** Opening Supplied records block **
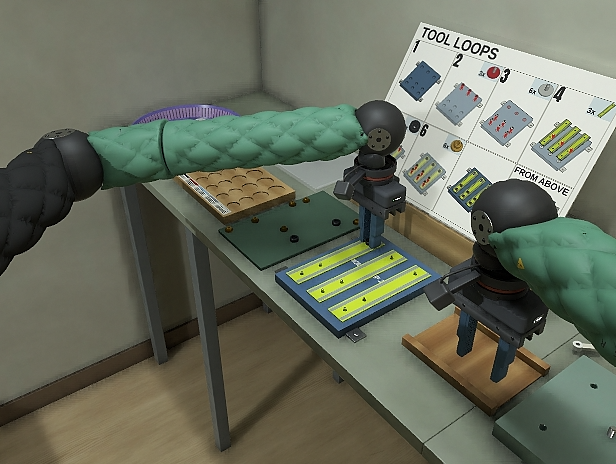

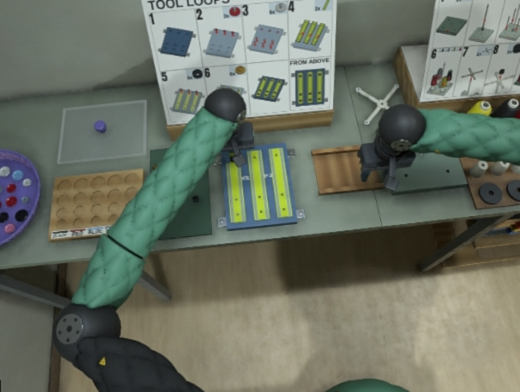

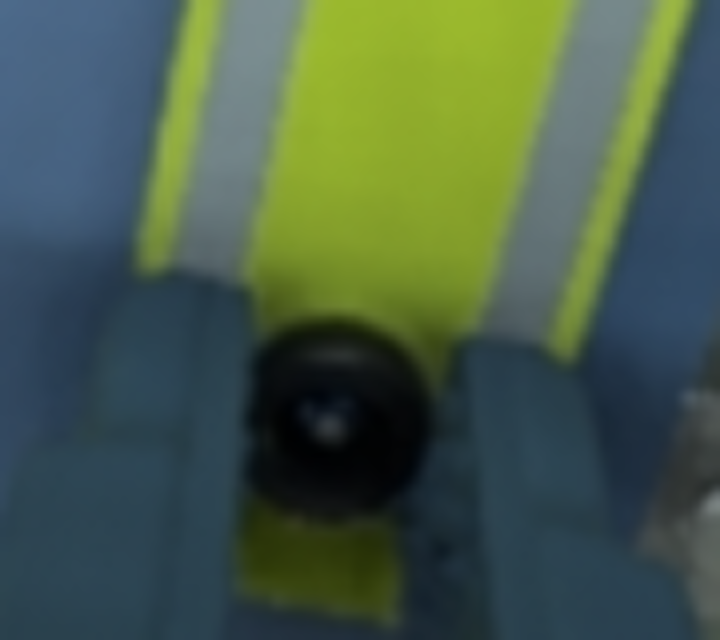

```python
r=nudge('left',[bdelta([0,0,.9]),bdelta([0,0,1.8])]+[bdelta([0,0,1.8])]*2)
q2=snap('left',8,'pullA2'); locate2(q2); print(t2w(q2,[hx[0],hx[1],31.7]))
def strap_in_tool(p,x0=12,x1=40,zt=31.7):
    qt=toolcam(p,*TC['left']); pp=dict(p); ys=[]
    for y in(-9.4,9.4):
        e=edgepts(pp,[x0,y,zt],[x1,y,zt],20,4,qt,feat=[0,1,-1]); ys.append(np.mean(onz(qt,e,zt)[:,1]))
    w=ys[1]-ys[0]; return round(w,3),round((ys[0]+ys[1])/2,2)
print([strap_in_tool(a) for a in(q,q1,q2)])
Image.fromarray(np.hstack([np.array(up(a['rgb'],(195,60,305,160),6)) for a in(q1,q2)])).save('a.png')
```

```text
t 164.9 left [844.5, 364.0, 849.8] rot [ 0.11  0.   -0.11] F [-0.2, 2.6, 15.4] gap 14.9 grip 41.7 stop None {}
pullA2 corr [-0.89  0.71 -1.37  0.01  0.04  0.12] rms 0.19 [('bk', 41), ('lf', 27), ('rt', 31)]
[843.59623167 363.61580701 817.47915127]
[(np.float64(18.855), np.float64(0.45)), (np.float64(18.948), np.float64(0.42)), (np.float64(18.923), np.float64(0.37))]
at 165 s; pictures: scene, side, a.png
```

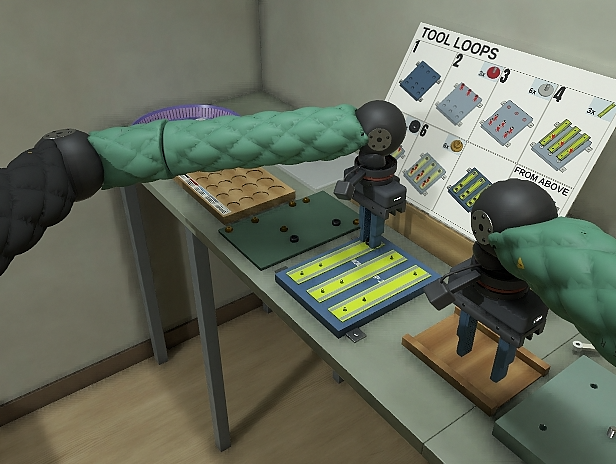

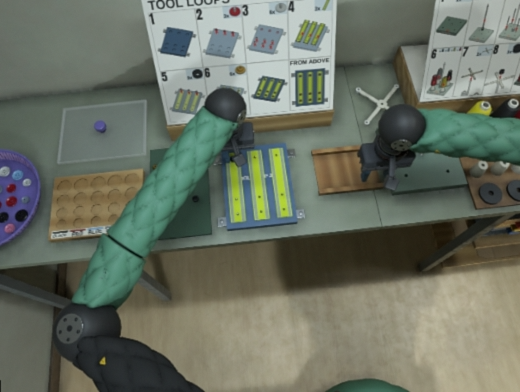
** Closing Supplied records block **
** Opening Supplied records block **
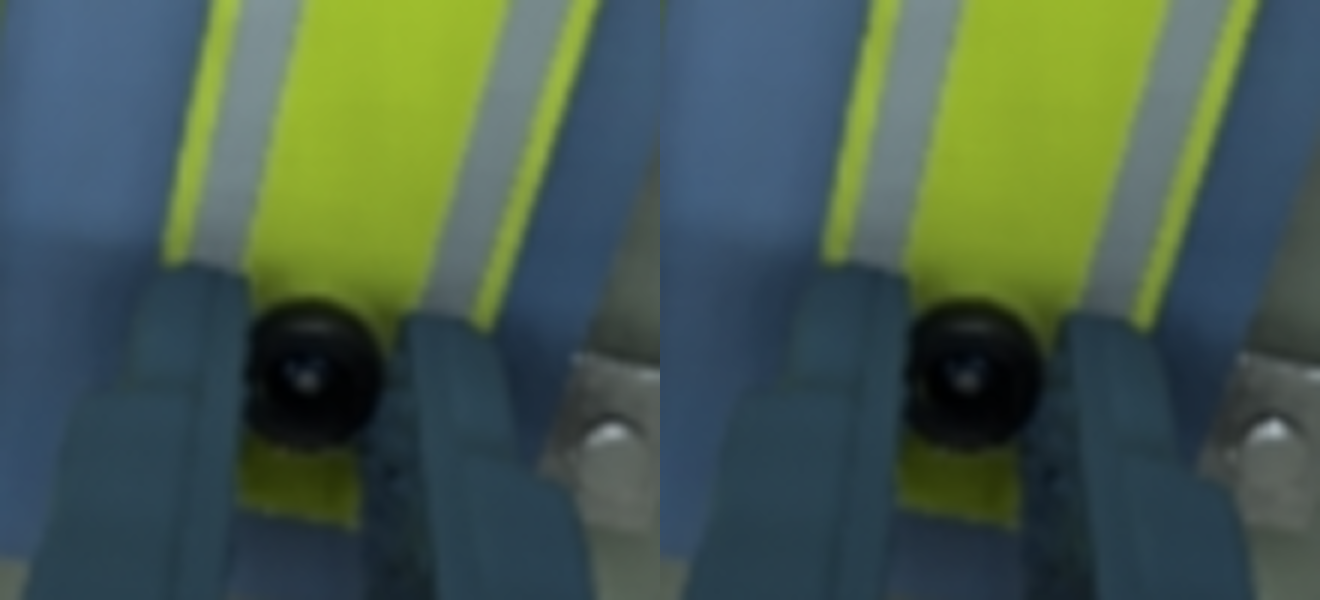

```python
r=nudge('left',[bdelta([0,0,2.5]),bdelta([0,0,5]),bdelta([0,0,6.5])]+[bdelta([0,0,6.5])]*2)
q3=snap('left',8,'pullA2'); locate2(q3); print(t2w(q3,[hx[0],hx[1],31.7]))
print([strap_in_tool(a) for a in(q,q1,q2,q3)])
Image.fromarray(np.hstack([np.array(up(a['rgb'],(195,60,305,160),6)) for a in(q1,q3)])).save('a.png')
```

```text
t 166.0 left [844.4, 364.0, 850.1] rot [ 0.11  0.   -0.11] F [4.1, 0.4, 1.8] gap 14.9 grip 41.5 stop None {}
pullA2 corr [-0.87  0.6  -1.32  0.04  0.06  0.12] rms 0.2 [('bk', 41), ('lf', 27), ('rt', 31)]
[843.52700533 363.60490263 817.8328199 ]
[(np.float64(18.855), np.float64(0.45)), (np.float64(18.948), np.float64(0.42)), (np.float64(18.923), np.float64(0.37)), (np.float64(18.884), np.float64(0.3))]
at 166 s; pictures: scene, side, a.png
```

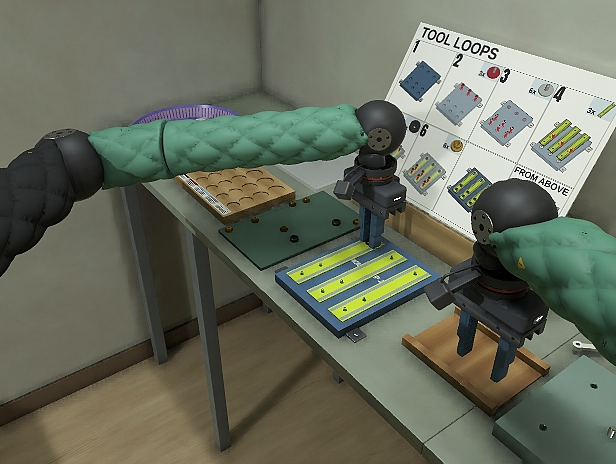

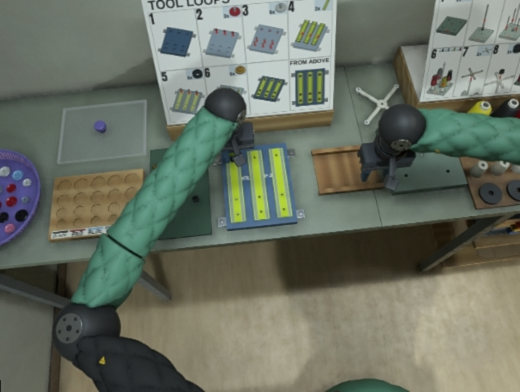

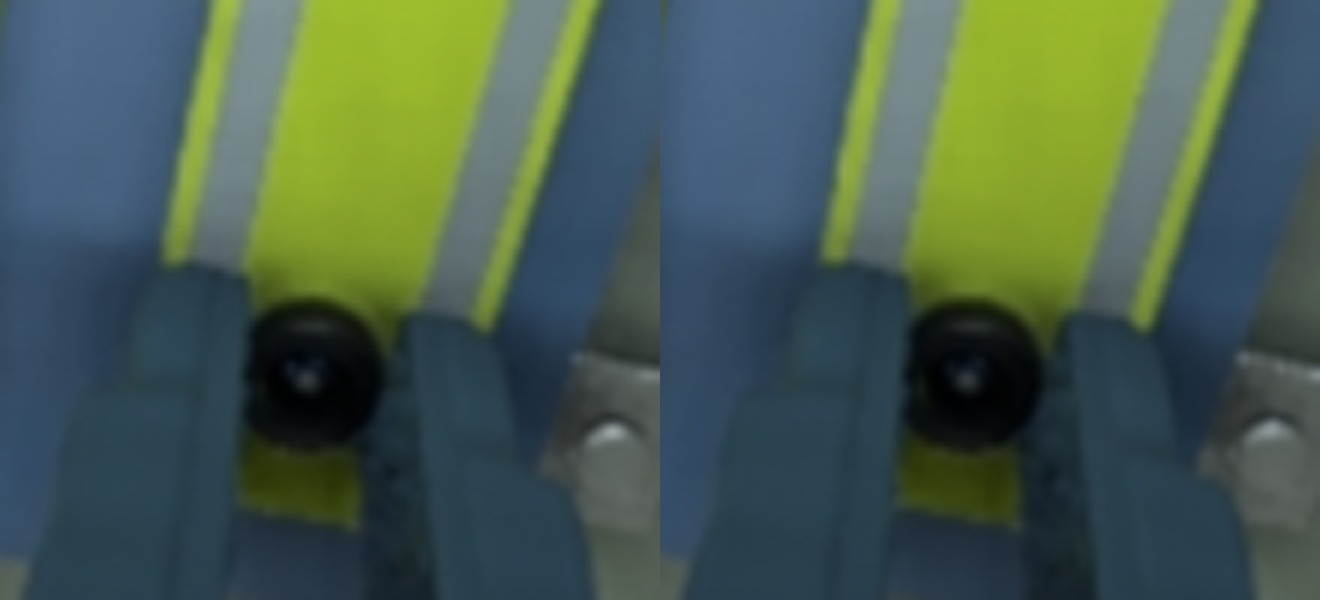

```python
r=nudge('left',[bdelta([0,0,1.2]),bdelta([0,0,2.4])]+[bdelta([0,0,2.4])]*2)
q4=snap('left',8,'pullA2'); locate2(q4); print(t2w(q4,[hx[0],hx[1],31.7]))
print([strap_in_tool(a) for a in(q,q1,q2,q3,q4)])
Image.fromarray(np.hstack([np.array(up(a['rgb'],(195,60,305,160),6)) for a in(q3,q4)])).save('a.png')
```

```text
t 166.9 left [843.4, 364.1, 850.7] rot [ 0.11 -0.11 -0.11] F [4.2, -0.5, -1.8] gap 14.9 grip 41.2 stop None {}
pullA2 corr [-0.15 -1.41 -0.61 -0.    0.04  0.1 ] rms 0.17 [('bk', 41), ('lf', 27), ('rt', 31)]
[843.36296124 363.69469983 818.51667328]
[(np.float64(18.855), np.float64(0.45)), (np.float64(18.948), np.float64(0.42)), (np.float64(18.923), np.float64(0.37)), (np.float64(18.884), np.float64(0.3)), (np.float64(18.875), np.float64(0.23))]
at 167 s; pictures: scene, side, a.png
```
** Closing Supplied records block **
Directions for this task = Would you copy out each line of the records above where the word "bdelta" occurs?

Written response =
r=nudge('left',[bdelta([0,0,.9]),bdelta([0,0,1.8])]+[bdelta([0,0,1.8])]*2)
r=nudge('left',[bdelta([0,0,2.5]),bdelta([0,0,5]),bdelta([0,0,6.5])]+[bdelta([0,0,6.5])]*2)
r=nudge('left',[bdelta([0,0,1.2]),bdelta([0,0,2.4])]+[bdelta([0,0,2.4])]*2)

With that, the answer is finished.